长筷子.腊猪油
王定授
9岁那年,我离开老家杨林去车田读四年级,学校离家有五六里地,要住宿寄读,每周周六下午放学回家,周日下午离家上学。农村长大的50后60后时光的记忆里应该还珍藏着那时候读书求学时的生存画面——每个人大通铺的旁边放着一只木箱子,木箱子分为大小不一的格儿,大格放米、红苕、干薯丝或其他杂粮;小格放菜,两只小罐头瓶子,一只盛盐,一只装油——木箱不能保鲜,菜多半是干豆角、干萝卜丝,最多的是干腌菜。自己打米蒸饭一一我怕将蒸笼里的饭钵菜筒拿错,就用油漆在餐具里涂上一个记号,或写上自己的姓名。学校设在车田的“王氏宗祠”里,一个年级一个班。一日三餐,开饭铃声响过之后,同学们就在祠堂的大厅里排队端饭,吃饭的时候一个自然村的同学一一多半也是同宗兄弟一一围在一起。我还记得母亲为我准备的“菜肴”,周一周二会是时令蔬菜,可以想知,新鲜的豆角南瓜之类,装在搪瓷缸里和米饭一起高温蒸煮一个小时出笼时的模样。长年四季,最基本的菜肴是腌菜。母亲通常会把一周腌菜在家里煮好,装在一个竹筒里,然后切一块足有二三两大的腊猪油埋在竹筒里面,每餐用筷子在饭缽里拗搅一下,使米饭含有“油水”,这是我作为独生子,在当时那种物质极度匮乏年代难得的奢侈。在那个年代,上学的年龄参差不齐,同一个班甚有相差五六岁的,我们班,数我最小,还有高年级的,更不待说了。每餐“围餐”的时候,我菜筒上的大块腊油很快会被“抢食一空”。

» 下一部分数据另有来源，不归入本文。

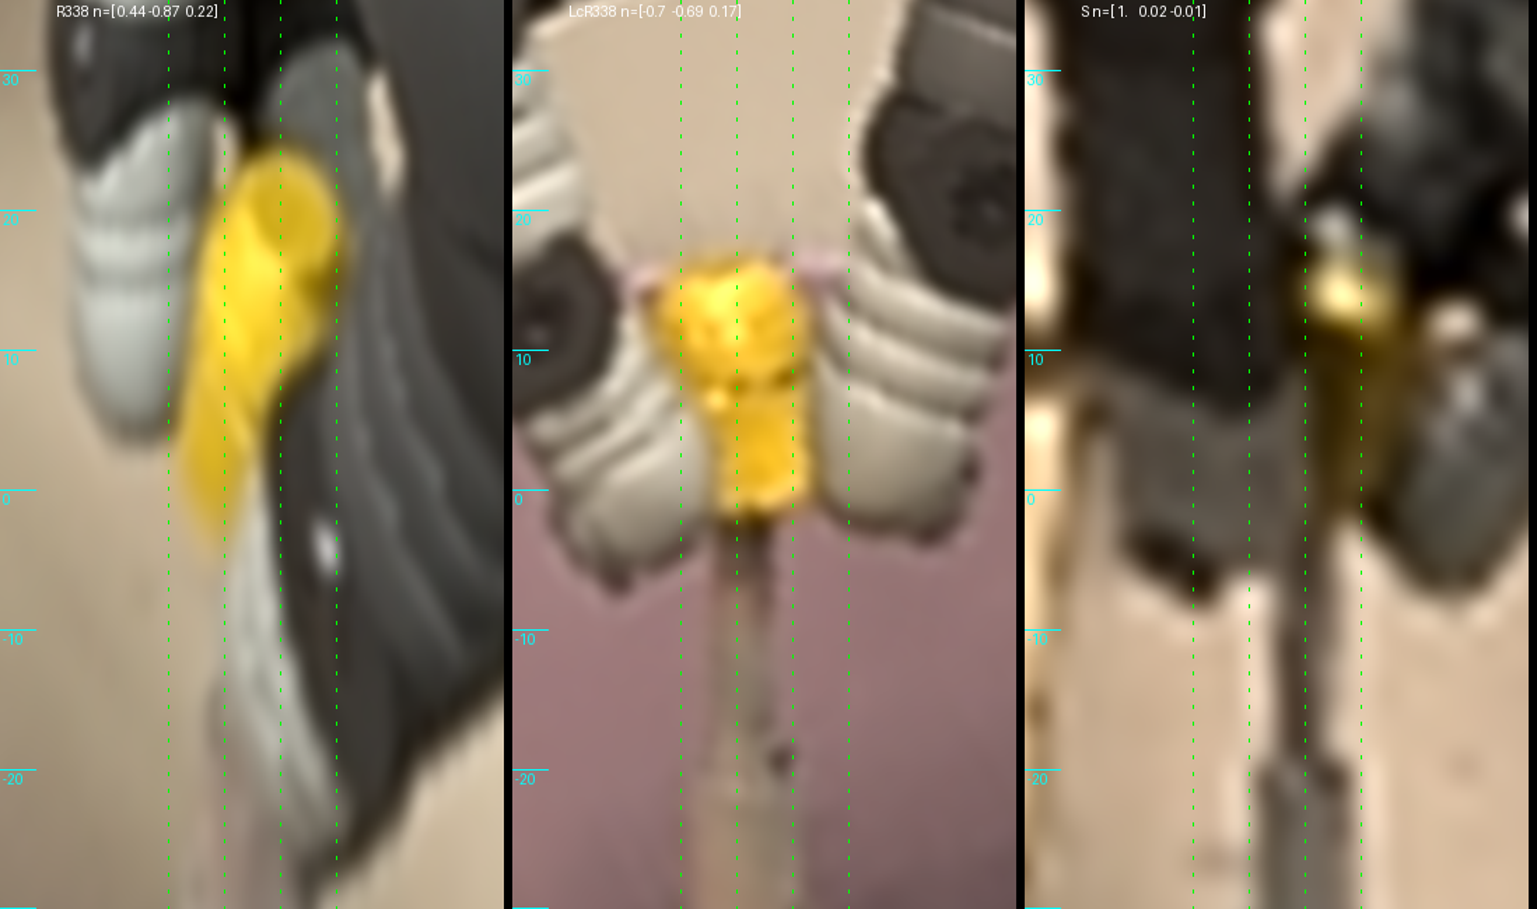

周末放假回家,我会把学校一些鸡毛蒜皮的零碎事与母亲分享,其中也包含众人抢分腊猪油的趣事。母亲说,我想个办法,让你一周都能有猪油油嘴一一母亲拿来一双足有尺长做油面的长筷子,现场操作演习,将生活的幽默智慧演绎给儿子一一母亲又将一周的腌菜煮好放到门口的风口吹冷,然后将煮熟的腊猪油用长筷子塞入菜筒底下,母子二人露出了会心的笑。上学了,我先是如法炮制,端饭的时候将腊猪油在饭钵搅拌一圈后,再用长筷子将油团抵入菜筒底部,同学兄弟因为筷子短,只有“鞭长莫及”的遗憾。也只是短暂的智慧演习,第二周我也就将长筷子当作了火种钳,依然与少年同学快乐分享起腌菜筒里的“腊猪油”。

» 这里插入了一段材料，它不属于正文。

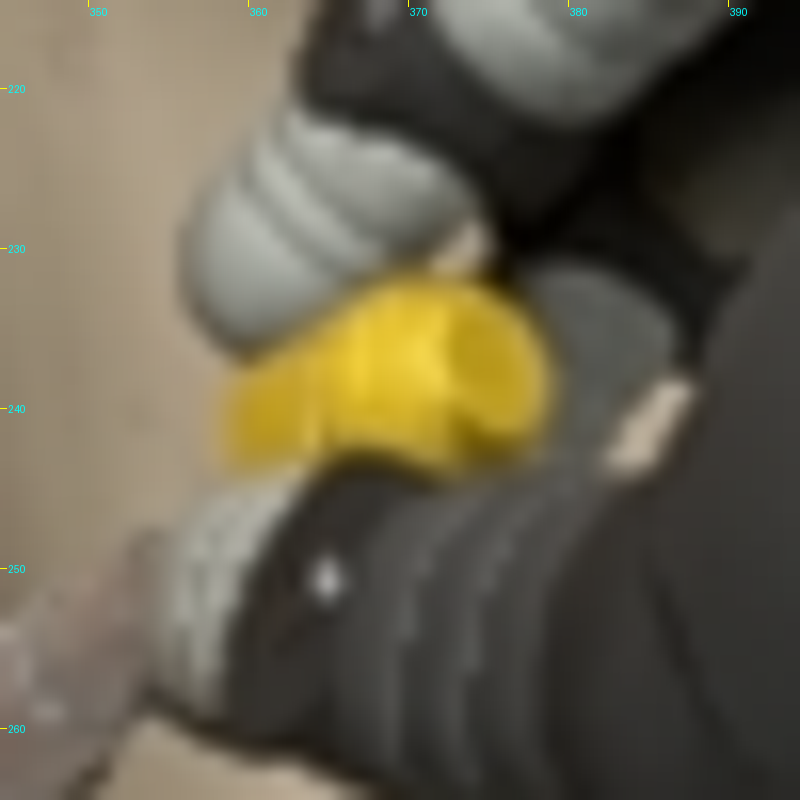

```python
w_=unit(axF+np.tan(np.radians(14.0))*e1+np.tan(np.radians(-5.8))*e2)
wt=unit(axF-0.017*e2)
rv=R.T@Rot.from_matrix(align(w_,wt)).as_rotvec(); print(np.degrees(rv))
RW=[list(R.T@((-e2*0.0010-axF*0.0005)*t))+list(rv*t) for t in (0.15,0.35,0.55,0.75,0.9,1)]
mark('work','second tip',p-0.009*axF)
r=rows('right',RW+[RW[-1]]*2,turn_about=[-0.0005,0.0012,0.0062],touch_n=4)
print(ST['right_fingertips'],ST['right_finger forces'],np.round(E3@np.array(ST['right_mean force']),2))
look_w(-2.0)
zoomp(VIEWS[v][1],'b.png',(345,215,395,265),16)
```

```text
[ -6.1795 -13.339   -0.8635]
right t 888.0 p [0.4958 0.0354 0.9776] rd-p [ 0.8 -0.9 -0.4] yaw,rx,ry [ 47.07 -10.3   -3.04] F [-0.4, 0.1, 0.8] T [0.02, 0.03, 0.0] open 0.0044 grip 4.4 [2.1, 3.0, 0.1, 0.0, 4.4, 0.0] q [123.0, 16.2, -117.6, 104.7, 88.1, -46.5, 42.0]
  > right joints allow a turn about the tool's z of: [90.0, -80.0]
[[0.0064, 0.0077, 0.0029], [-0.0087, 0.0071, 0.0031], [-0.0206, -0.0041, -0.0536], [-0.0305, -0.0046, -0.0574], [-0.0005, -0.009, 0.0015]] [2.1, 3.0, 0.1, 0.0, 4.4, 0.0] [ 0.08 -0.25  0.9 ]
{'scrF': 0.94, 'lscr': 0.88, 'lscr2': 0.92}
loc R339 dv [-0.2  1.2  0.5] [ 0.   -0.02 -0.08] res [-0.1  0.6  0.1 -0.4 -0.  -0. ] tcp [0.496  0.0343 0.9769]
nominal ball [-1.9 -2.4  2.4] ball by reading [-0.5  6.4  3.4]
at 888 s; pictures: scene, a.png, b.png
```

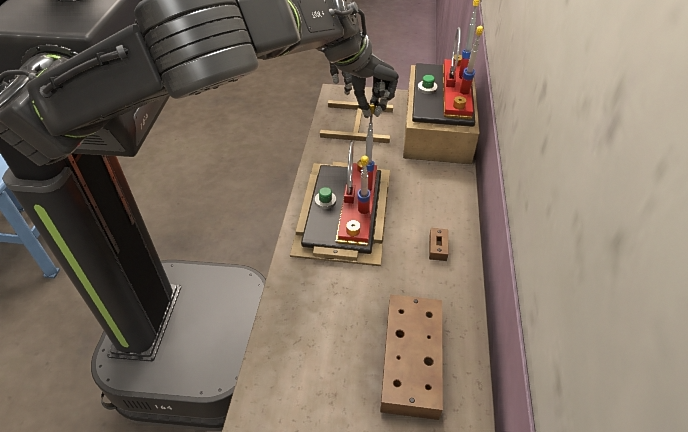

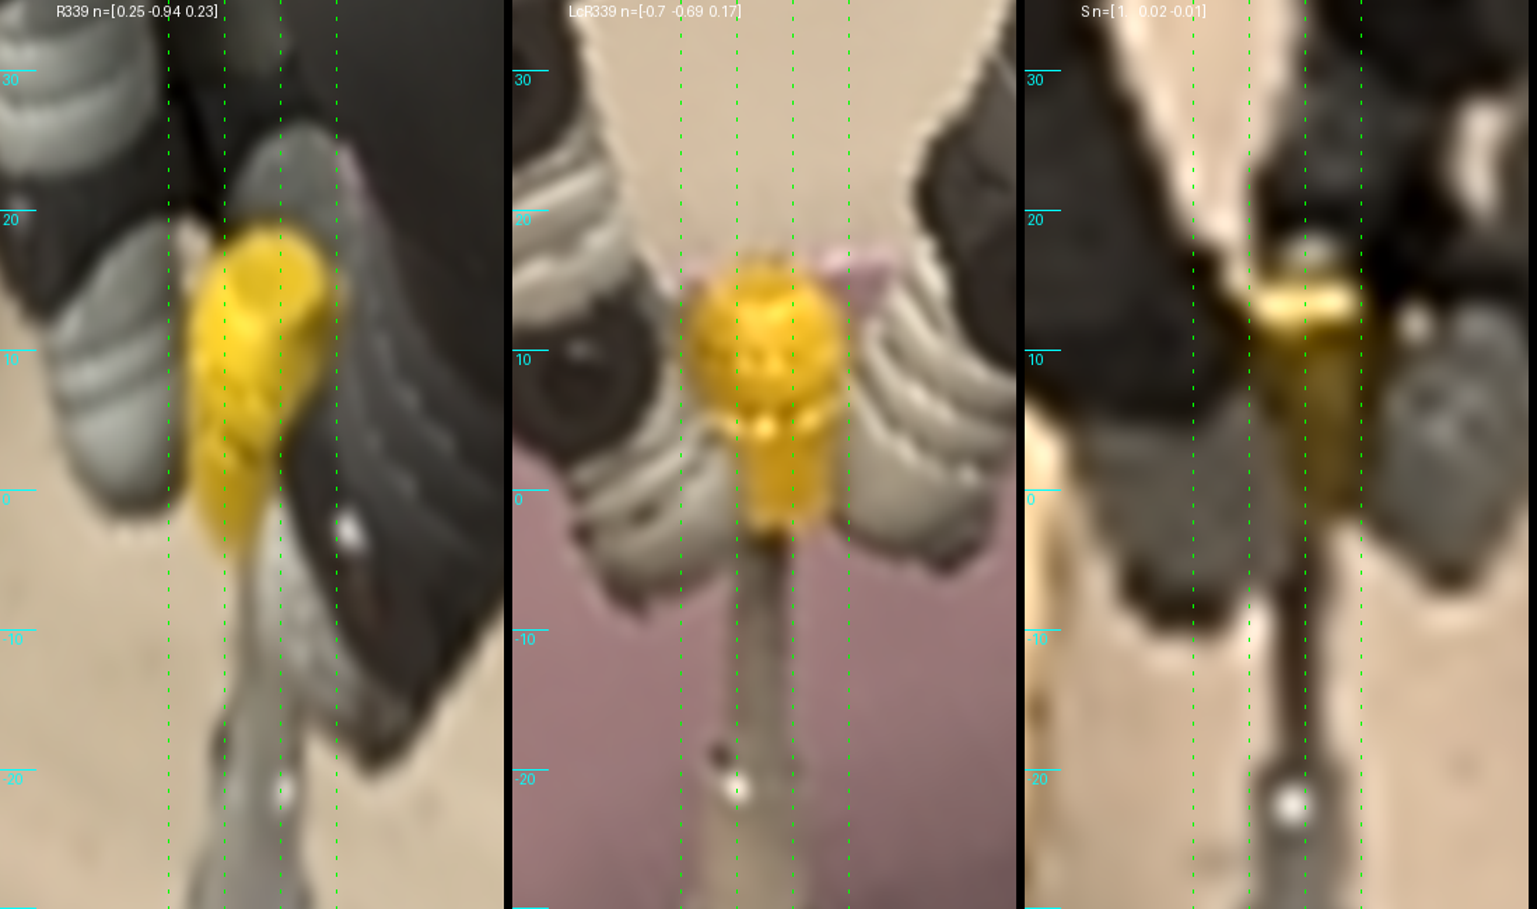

岁月匆匆,如同当年祠堂檐下飞逝的鸟影,转眼已是经年。那双一尺长的油面筷子,早已不知遗失在岁月的哪个角落,连同那只承载了童年滋味与母亲巧思的竹筒菜筒。然而,那长筷子短暂守护的腊猪油香气,却仿佛从未散去,它早已穿透时光的帷幕,悄然沉淀为我生命底层的另一种滋养。
母亲的智慧,是生活严苛逼出的光芒。她用那双长筷子,巧妙地为我抵御了匮乏年代的“掠夺”,在有限的物质里,为我辟出一方小小的、独享的温暖。这短暂的一周,是母亲用她的机敏,在我幼小的世界里竖起的一道温柔屏障。它教会我最初的生存之道:面对困境,人总有办法寻找缝隙,守护属于自己的那份微光。这是一种源自母爱的、本能的智慧,是生存的韧性与巧思。
然而,少年时我那第二周的选择,放下长筷子的“特权”,重新将菜筒置于伙伴们能触及的地方,让那珍贵的腊油重新成为共享的滋味,这看似简单的回归,却在不经意间,触碰到了更深一层的人生智慧。
母亲的智慧在于“守护”,而少年懵懂的选择,却指向了“分享”与“融入”。我忽然明白,那短暂的“独享”虽解决了表面的困扰,却也在无形中筑起了一道无形的篱笆。而主动撤下这道篱笆,与同窗兄弟共享那点难得的油腥,换来的不仅是竹筒里瞬间被分食的腊油,更是少年伙伴间毫无芥蒂的欢笑、同甘共苦的温暖情谊,以及一种在集体中自然流淌的归属感。在物质极度匮乏的底色上,这份情谊本身,就是另一种弥足珍贵的“油水”,它润滑了艰辛的求学时光,滋养了心灵。
这或许就是生活给予我最初、也最深切的智慧启蒙:生存的智慧固然重要,它教会我们守护与变通;但超越生存之上,懂得适时放下“守护”的藩篱,拥抱分享与信任,在匮乏中依然珍视情谊与联结,这份能融化隔阂、点亮彼此心灯的智慧,才真正让生命变得丰盈而温暖,并足以照亮漫长岁月的幽暗。那双长筷子,最终丈量出的,并非仅仅是菜筒的深度,更是心灵所能抵达的宽度与温度。那竹筒底的腊油香气,也因此超越了物质本身,化作记忆中永不消散的、关于爱与联结的永恒滋味,历久弥新。